Mesmo fora da política, o estilo colérico e de olhos arregalados de Jones influenciou a maneira como uma nova geração de teóricos da conspiração procura a fama online.

Nem todos esses criadores falam sobre duendes e sapos gays. Mas estão se baseando no mesmo manual sem fatos. Alguns se concentram em assuntos mais suaves, como os excêntricos influenciadores que viralizaram por sugerir que a doença de Lyme é um "presente" causado por matéria espacial intergaláctica. Ou como Shane Dawson, popular no YouTube, que acumulou centenas de milhões de visualizações com documentários de teoria da conspiração nos quais examina credulamente afirmações como "a Chuck E. Cheese reutiliza pizza não consumida" e "incêndios são causados por armas de energia direcionada".

Outros têm menos probabilidade do que Jones de acabar no tribunal, em parte porque aprenderam com os erros dele. Em vez de acusar diretamente famílias das vítimas de chacinas de inventar tudo, eles adotam uma postura ingênua de "apenas fazer perguntas" enquanto abrem buracos na narrativa oficial.

Ao atacar um inimigo, vão na ponta dos pés até o limite da difamação, tomando cuidado para não fazer nada que possa levá-los a ser processados ou barrados nas redes. E quando lideram campanhas de assédio escolhem alvos com inteligência, muitas vezes difamando figuras públicas em vez de cidadãos privados, o que lhes dá maiores proteções de liberdade de expressão sob a Primeira Emenda.

Isso não quer dizer que não haverá mais ações judiciais ou tentativas de responsabilizar os teóricos da conspiração. A Fox News, por exemplo, está enfrentando um processo de difamação da Dominion Voting Systems, que alega que a TV fez declarações falsas sobre fraude nas eleições de 2020.

Mas esses casos são exceções, não a regra. A verdade é que o ecossistema da mídia hoje está transbordando com teorias da conspiração no estilo Infowars —de programas do History Channel sobre antigos alienígenas terem construído as pirâmides egípcias a TikToks de mães-da-ioga que pensam que uma loja de móveis online vende crianças traficadas— e não está claro que nosso sistema legal possa ou deva tentar detê-los.

As plataformas de internet podem ajudar a conter a disseminação de mentiras prejudiciais, tornando mais difícil para os fabulistas acumular grandes audiências. Mas elas têm as próprias limitações, incluindo o simples fato de que os teóricos da conspiração se tornaram mais sofisticados em escapar de suas regras.

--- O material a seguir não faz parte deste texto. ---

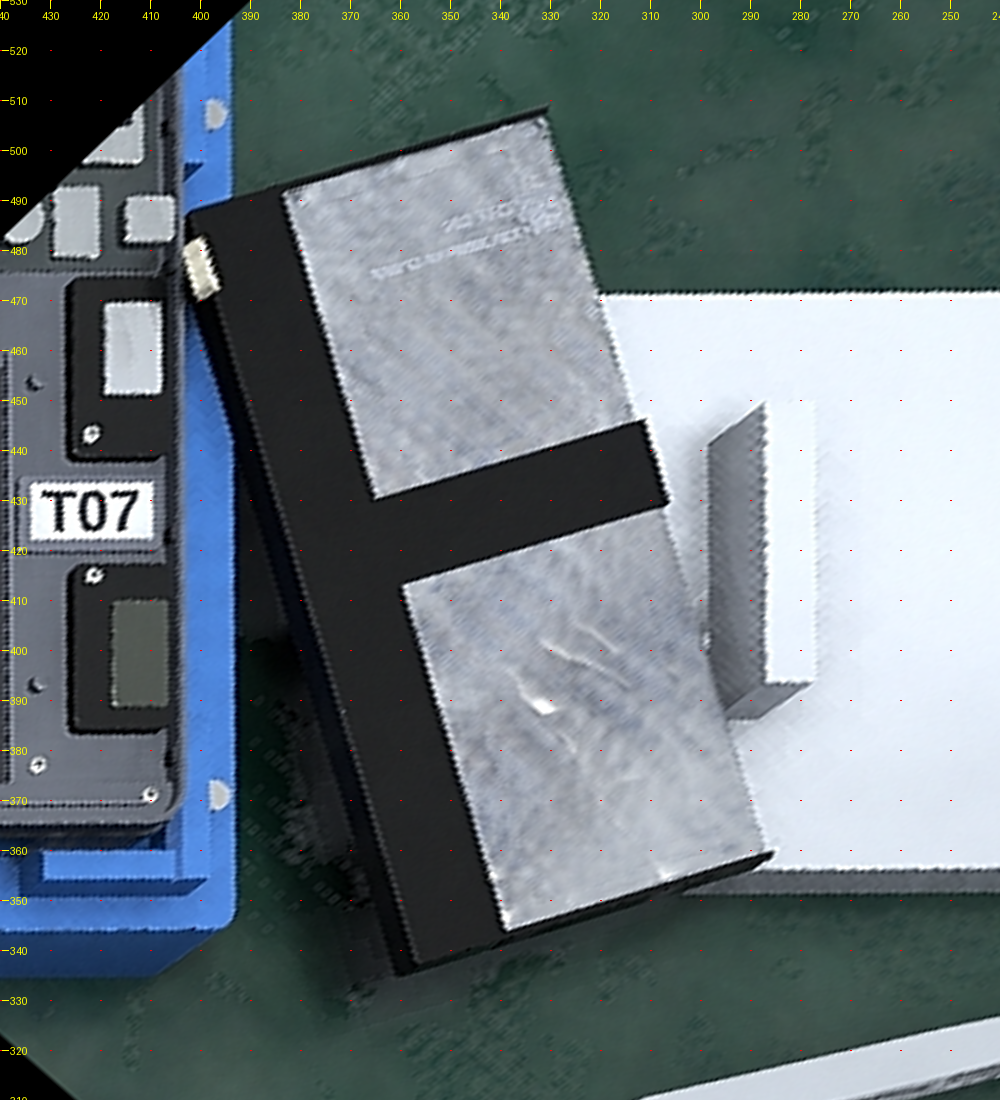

Se você escrever uma frase afirmando que o bicho-papão é real, os excêntricos que buscam atenção simplesmente obterão milhões de visualizações afirmando que ele "pode" ser real e que o público deve fazer as próprias pesquisas para descobrir quais segredos relacionados ao bicho-papão a cabala do Estado profundo está escondendo.

Mesmo que a carreira de Jones seja arruinada, seu legado de desonestidade descarada e impenitente continuará vivo —fortalecido, de certa forma, pelo conhecimento de exatamente até onde se pode espalhar uma mentira antes que surjam consequências.